Can writers do justice to something they've never experienced? Is it possible to "imagine" the complex feelings that swirl around parents of a child with severe intellectual and physical disabilities? No, I don't believe it is. Some things need to be lived.

Parents of children with severe disabilities are full of ambiguity—they see-saw between joy and grief, contentment and wishing things were different, exhileration with their child's presence and angst with her inability to meet cultural expectations. Their love is messy and intense. But as with any parent-child relationship, the child is the parent's world.

So when the father in Poppyseed refers to his daughter in second reference as "our mute and immobile kin" and "our stunted eight-year-old," it doesn't ring true.

Not because in a dark moment a father might not use this language, but because one would expect his everyday narration to be marked with affection.

Ausebel's story then wades into an ethical minefield when the parents, seemingly on the advice of one doctor (do parents of children with severe disabilities EVER do anything on the advice of one person, medical or otherwise?), choose aggressive medical treatments to keep their daughter forever small, in keeping with the way they view her mind.

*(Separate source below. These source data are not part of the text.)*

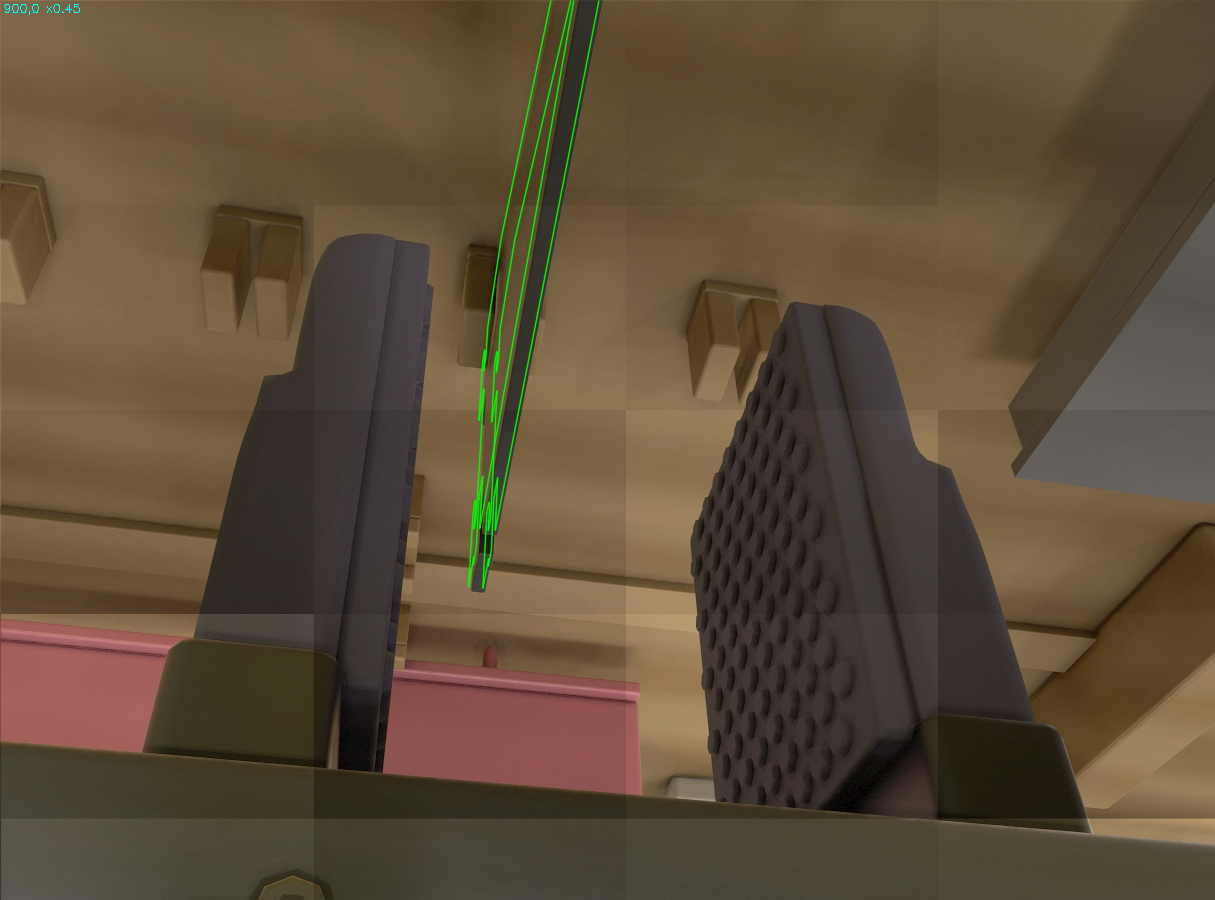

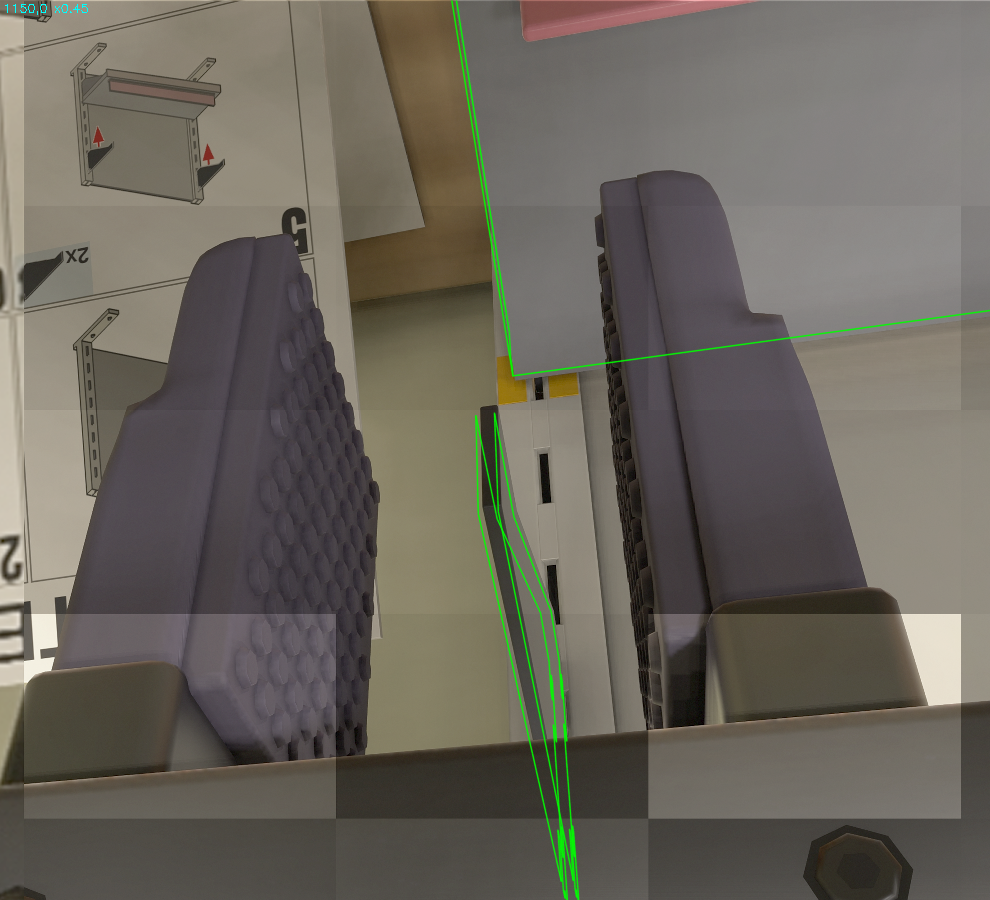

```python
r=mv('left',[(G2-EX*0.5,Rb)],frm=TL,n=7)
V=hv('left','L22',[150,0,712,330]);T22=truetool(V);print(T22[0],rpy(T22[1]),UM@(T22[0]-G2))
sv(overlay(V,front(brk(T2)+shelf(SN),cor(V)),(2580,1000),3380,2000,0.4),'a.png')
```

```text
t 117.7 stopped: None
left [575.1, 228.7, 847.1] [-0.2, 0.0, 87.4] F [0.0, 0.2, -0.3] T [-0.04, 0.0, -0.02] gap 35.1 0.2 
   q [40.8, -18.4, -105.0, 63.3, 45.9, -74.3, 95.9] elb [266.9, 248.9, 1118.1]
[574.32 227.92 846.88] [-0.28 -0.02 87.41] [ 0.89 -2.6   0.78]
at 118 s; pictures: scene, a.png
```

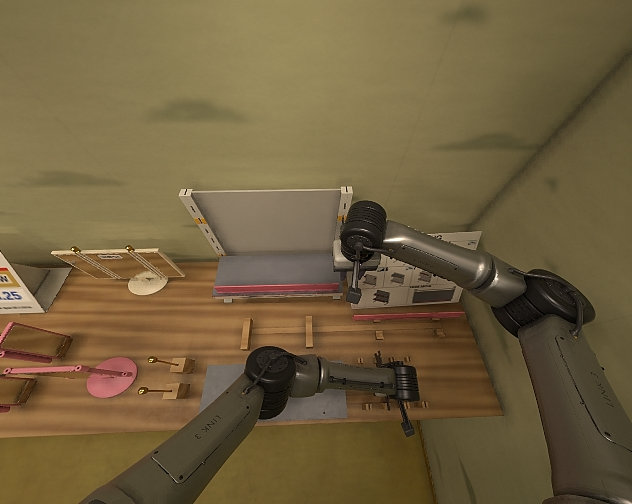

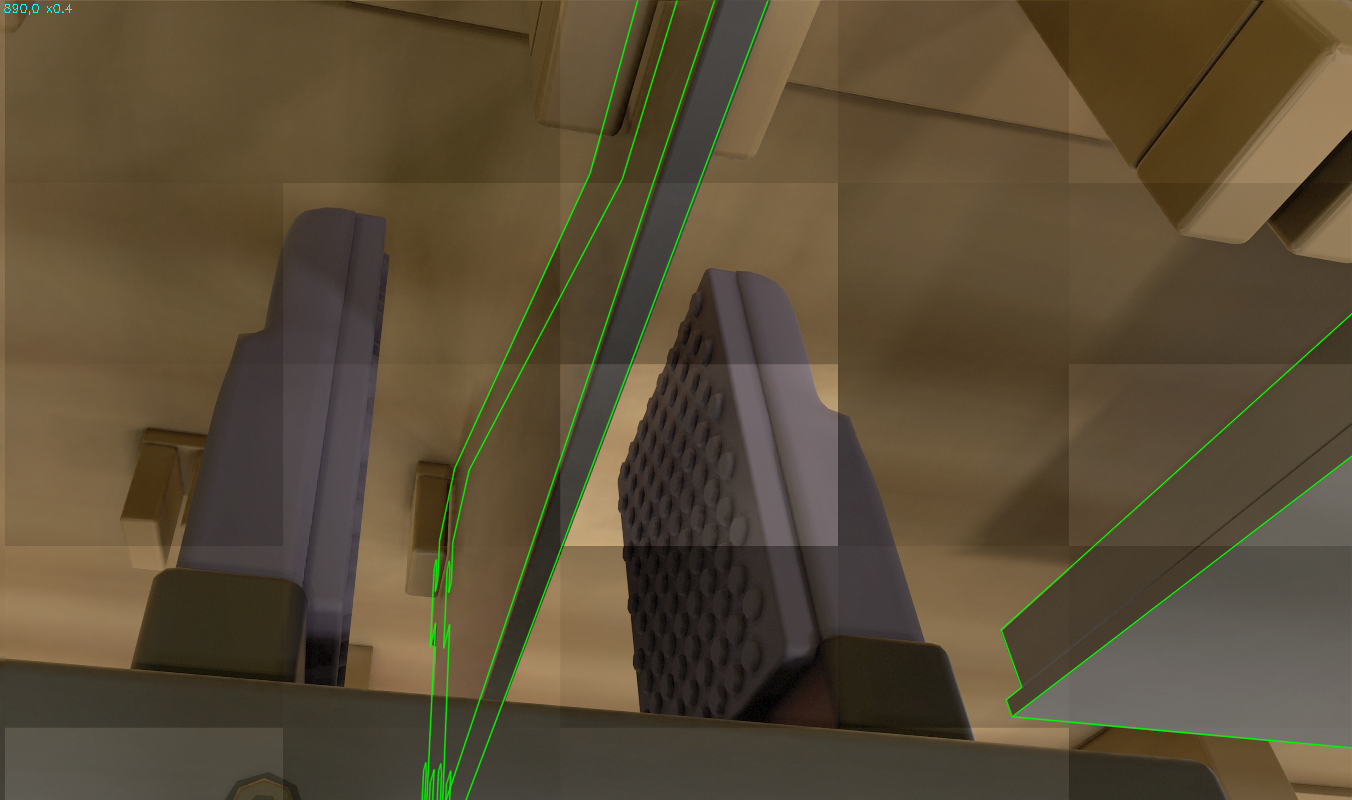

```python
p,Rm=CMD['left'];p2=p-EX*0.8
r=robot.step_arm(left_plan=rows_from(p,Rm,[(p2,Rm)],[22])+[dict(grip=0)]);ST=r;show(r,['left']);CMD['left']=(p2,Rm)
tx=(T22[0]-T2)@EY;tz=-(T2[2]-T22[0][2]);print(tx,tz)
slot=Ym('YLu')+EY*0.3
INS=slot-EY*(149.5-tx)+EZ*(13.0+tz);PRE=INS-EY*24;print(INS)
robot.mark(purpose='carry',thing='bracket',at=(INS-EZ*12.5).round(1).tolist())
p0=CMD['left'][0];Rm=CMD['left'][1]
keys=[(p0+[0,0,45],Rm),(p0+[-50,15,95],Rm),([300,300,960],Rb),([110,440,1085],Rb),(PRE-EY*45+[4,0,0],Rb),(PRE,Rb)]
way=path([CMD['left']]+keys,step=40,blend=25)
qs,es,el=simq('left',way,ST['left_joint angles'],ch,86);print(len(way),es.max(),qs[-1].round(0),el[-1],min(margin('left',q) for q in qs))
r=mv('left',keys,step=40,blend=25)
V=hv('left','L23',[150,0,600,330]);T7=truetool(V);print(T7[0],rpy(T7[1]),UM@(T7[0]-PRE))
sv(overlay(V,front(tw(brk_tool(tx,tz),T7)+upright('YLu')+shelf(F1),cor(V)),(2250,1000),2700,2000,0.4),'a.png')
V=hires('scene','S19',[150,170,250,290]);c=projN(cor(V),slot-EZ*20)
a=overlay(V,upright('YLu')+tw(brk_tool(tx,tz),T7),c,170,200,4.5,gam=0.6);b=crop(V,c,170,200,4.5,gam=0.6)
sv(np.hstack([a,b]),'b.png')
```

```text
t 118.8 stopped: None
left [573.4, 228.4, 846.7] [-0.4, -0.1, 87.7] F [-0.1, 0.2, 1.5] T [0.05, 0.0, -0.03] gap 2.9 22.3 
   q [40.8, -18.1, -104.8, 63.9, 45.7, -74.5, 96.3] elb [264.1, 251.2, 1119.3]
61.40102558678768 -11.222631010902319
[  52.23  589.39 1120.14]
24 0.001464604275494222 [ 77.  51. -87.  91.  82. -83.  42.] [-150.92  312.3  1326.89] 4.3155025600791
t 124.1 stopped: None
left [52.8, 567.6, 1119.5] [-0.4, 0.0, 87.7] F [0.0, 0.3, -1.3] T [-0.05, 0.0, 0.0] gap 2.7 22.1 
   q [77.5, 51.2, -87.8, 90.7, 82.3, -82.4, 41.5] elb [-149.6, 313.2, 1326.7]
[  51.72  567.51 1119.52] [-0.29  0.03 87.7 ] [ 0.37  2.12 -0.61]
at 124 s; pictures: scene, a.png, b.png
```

Many of you are familiar with this intervention—dubbed The Ashley Treatment—after a nine-year-old girl with severe developmental disabilities at Seattle Children's Hospital was given high estrogen doses to hasten closure of her bones' growth plates and had her uterus and breast buds surgically removed.

Last year The Guardian reported on the first boy to undergo an equivalent procedure.

I won't describe the parents' bizarre (some would say savage) reaction to the fictional Poppy's surgery (which involves leaving the hospital again, while their daughter is being sewn up).

I was so disappointed when I thought of all of the people who will read this story—most having no connection to someone with severe developmental disabilities.

In an interview with The New Yorker about the book's theme of parenthood Ausebel says: "...it kept feeling like the only way to represent just how strange the (very real) experience must be was to push the stories into the fantastical. Those exaggerated elements added more of what was already true, allowing me to see the experience better, like magnification."

I don't think Poppyseed has conveyed the depth of love (however challenging) that exists between a parent and a child who will never achieve conventional milestones, a child who will remain largely invisible and unknown to the outside world.

You'll have to let me know your thoughts.